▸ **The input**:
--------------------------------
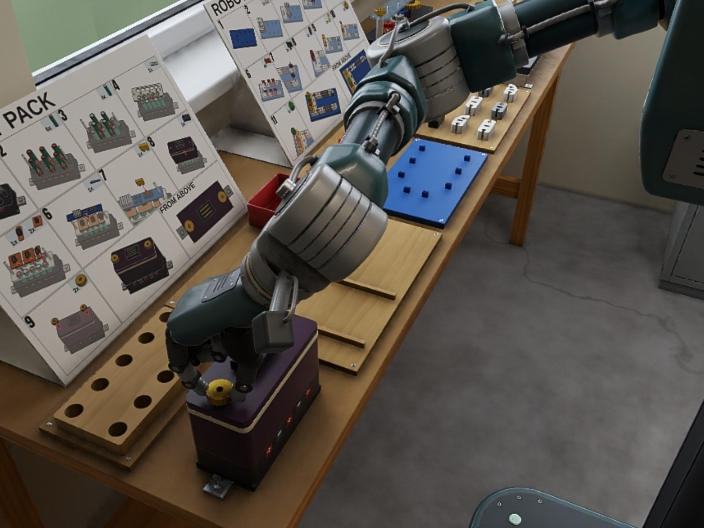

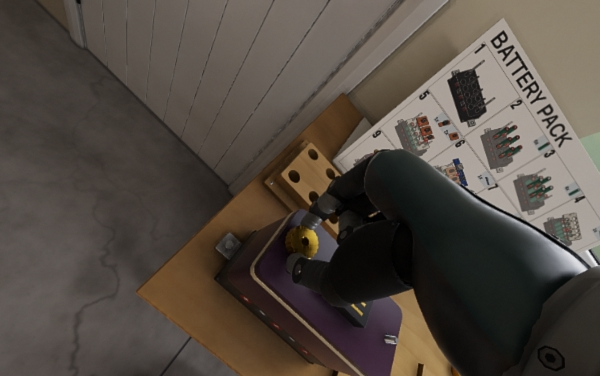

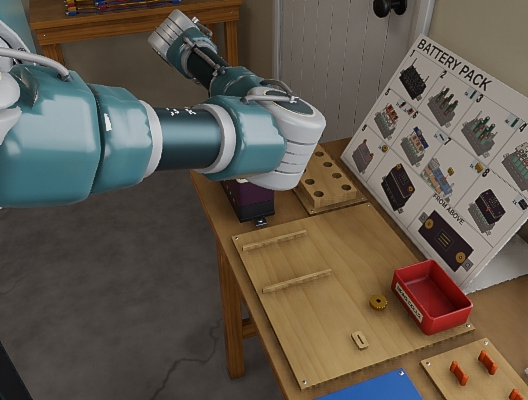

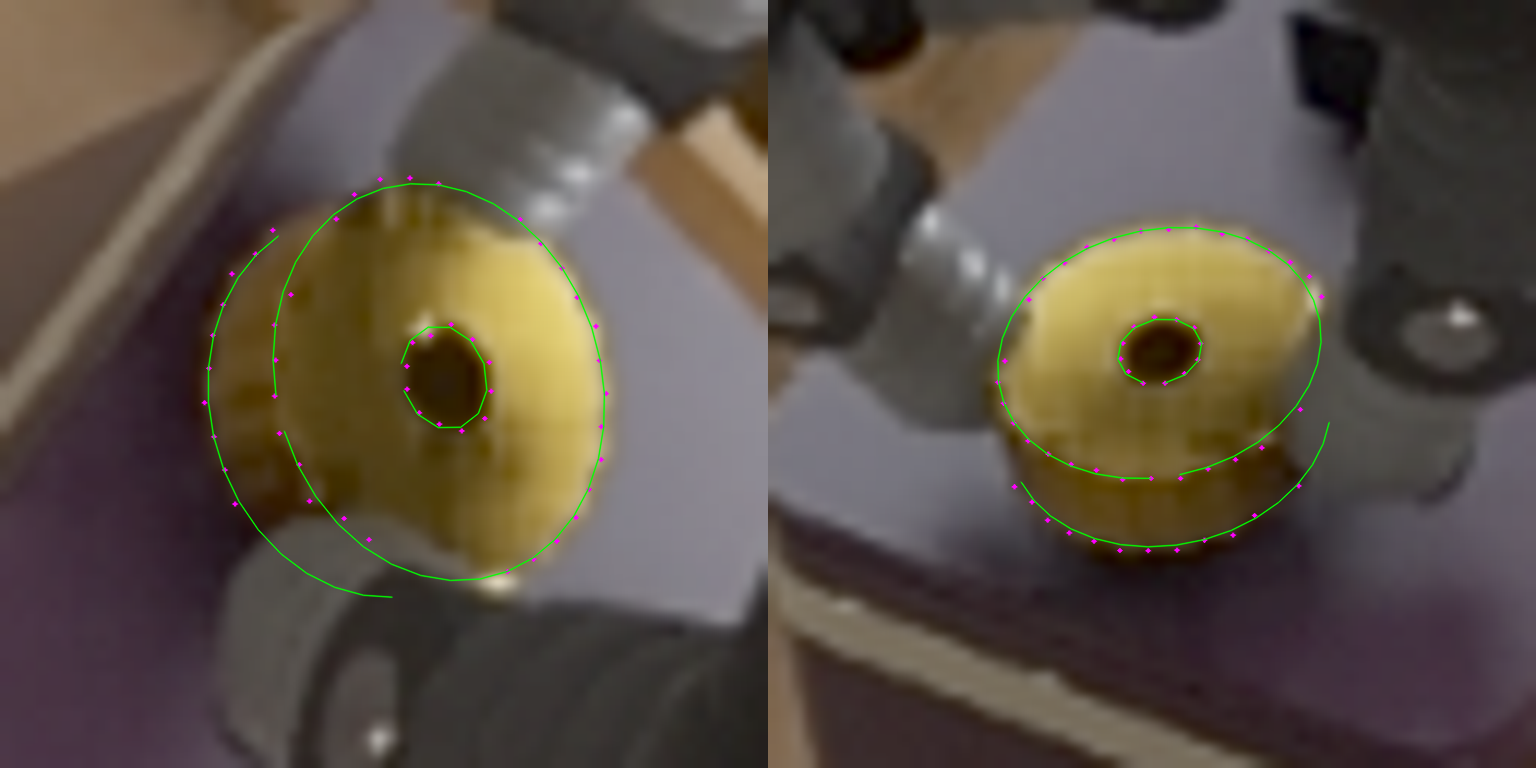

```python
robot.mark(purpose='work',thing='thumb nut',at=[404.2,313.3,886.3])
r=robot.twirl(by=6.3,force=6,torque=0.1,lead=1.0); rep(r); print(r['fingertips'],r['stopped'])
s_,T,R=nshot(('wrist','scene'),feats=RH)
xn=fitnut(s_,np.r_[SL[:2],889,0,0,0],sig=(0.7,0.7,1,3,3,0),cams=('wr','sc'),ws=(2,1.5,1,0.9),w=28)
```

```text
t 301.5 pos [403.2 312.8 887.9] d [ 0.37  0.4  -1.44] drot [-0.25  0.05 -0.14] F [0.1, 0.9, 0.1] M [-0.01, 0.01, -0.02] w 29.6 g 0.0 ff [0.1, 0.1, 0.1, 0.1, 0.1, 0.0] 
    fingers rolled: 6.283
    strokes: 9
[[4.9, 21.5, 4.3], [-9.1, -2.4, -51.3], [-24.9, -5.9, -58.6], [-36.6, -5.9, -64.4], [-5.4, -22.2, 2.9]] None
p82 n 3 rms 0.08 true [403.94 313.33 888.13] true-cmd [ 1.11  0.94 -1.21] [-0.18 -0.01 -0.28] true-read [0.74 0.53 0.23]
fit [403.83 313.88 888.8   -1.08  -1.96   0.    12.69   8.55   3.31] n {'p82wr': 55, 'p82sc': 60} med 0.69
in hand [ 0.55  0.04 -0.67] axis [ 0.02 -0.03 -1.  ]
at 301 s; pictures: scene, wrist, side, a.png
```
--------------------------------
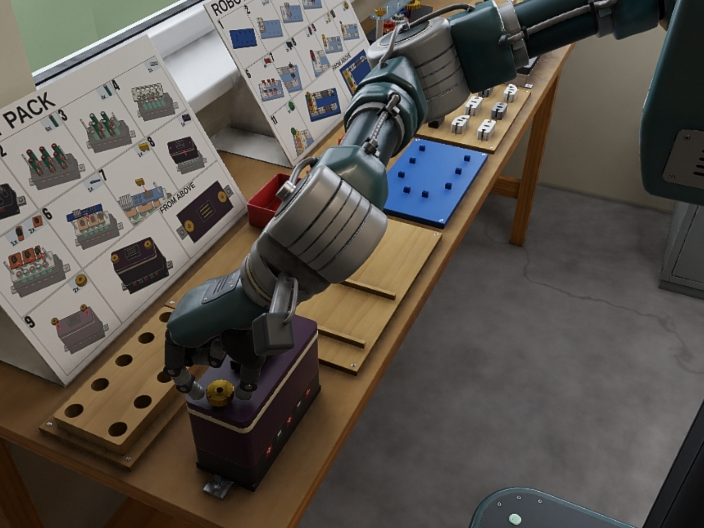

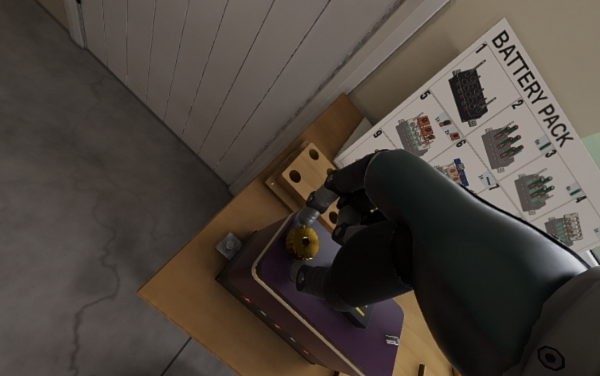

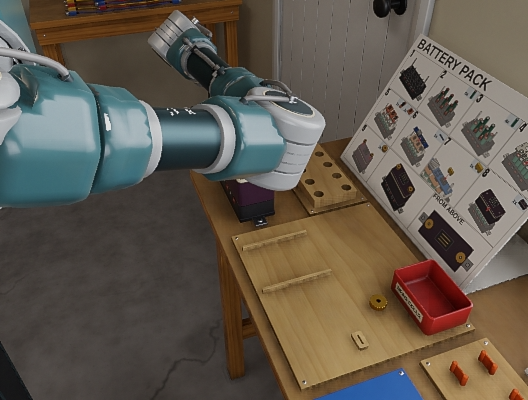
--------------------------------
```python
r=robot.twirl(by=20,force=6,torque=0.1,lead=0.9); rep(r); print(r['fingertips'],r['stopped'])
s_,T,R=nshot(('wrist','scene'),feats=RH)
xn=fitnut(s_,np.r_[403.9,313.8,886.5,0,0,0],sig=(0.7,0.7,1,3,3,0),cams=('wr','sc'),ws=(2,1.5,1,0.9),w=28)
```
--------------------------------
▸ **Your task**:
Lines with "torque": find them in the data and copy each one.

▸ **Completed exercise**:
r=robot.twirl(by=6.3,force=6,torque=0.1,lead=1.0); rep(r); print(r['fingertips'],r['stopped'])
r=robot.twirl(by=20,force=6,torque=0.1,lead=0.9); rep(r); print(r['fingertips'],r['stopped'])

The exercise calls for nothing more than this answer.